Перебравшись на дачу, Шуракен оказался предо­ставлен самому себе. Командор уезжал рано, иногда возвращался только на следующий день, иногда — через несколько дней. Чем он занимался, Шуракен не спрашивал. Этого не полагалось.

Командор дал ключи от спортивного зала, и Шу­ракен сам установил для себя режим тренировок. Фи­зическая форма восстанавливалась быстро, но он по­нимал, что сейчас это не главное. Главное то, что сло­малась линия судьбы. Утратилась цель.

Когда-то он, Сашка Гайдамак, пошел в военное училище, потому что для него это был единственный шанс не пропасть зазря — вырваться из свинства и бес­просветного пьянства родной деревни. Он чуял в себе силу, хотел увидеть мир, мечтал о настоящем деле, о хорошем мужском ремесле. Все сложилось так, как он хотел. Даже лучше. Он стал сотрудником элитного си­лового подразделения внешней разведки. Ему почти тридцать лет, через десять лет он мог бы стать таким же суперпрофессионалом, как Командор, перейти из разряда исполнителей в разряд организаторов. Но для этого надо, чтобы Россия оставалась тем, чем она была с петровских времен, — сильнейшей державой мира, Империей, имеющей свои интересы на всех конти­нентах. В такой стране Шуракен знал свое место. Пять лет подготовки, три года реальных действий — он во­оруженный профессионал, разведчик особого назна­чения.

Ну и кому это все теперь нужно в этой разва­ленной стране? Родина, твою мать, за говенные баб­ки, к которым он и отношения-то не имел, долба­нула психотропами так, что едва очухался. Чтоб с этим народом жить, надо быть или крысой, для ко­торой все средства хороши, когда речь идет о вы­живании, или глистом, который известно, где жи­вет и чем питается.

Как дальше жить? Где новая цель, новый фарва­тер?

От отчаяния и растерянности Шуракену хотелось то запить по-черному, то пойти крушить всю сволочь, какая подвернется, то послать все к черту, забраться в тайгу, вкопать в землю забор из цельных бревен в два человеческих роста и жить за ним как бог на душу по­ложит.
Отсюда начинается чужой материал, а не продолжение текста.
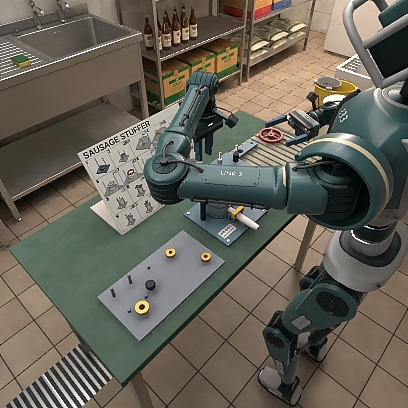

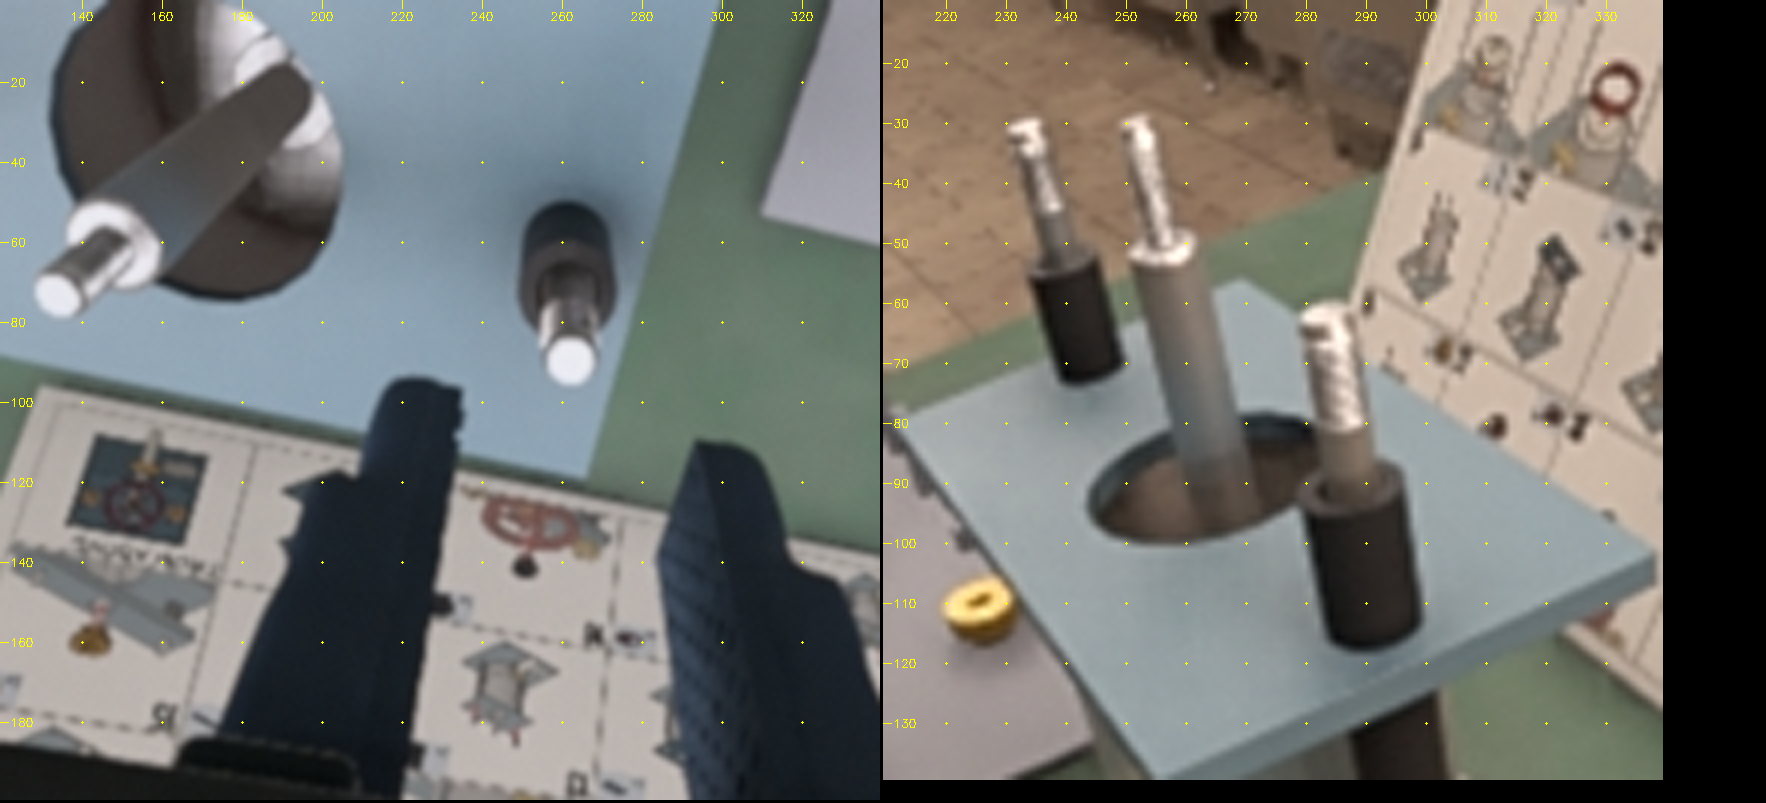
Прав был Командор, что не отпустил его до­мой. Не готов он еще к тому, чтобы вернуться.

Перегоняя обиду и ярость в элементарную сози­дательную энергию, Шуракен до ломоты в костях загружал себя физической работой. Он расчистил двор и, глядя на снежный вал, который он наворо­тил вокруг дачи, можно было решить, что тут пора­ботал бульдозер. Котел парового отопления в доме был на газе, но для бани Командор заготавливал дро­ва. Расчищая двор, Шуракен обнаружил сваленные за баней бревна. Находка эта оказалась как раз то, что нужно. Шуракен вытащил из подсобки бензопи­лу «Дружба» и взялся разделывать бревна на ловкие чурбаки, которые затем раскалывались с одного уда­ра топора.

Подъезжая к даче, Командор увидел дым над кры­шей бани.
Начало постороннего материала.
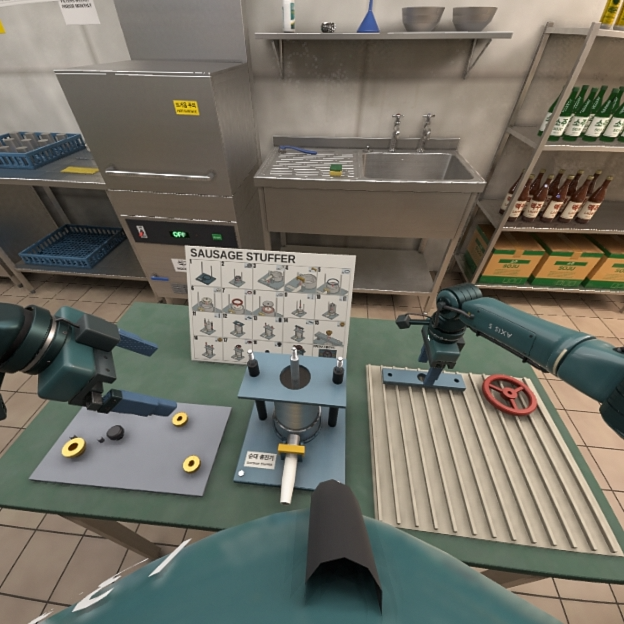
— Глядите-ка, Иван Георгиевич, капитан баню за­топил, — оживился Костя.

— Милое дело, — сказал Командор.

Шуракен вогнал топор в пень, на котором ко­лол чурбаки, и пошел к «уазику». На нем был ста­рый свитер, спортивные штаны и кроссовки — все с Командора, по габаритам они с Шуракеном соот­ветствовали. 
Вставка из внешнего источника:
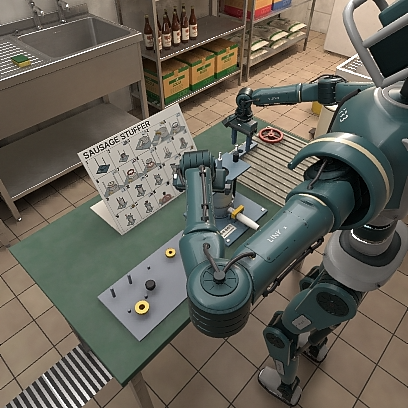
Командор вылез из машины, поднял меховой во­ротник летной куртки. Он был без шапки, лоб плавно переходил в плешь на макушке, четко обведенную гра­ницей еще довольно густых седых волос. Отвечая на рукопожатие Шуракена, Командор отметил, что лицо у парня отмякло, а раньше было, как сжатый кулак. Глаза прояснились.

«Ничего, Гайдамак молодец, прорвется», — поду­мал Командор.

— Красота-то какая, — сказал он, — снег белый, нетронутый, как девичья постелька. Нагородил суг­робов, весь парадиз испоганил. А что баню затопил, это кстати.

Командор открыл заднюю дверцу «уазика» и вы­тащил большую сумку.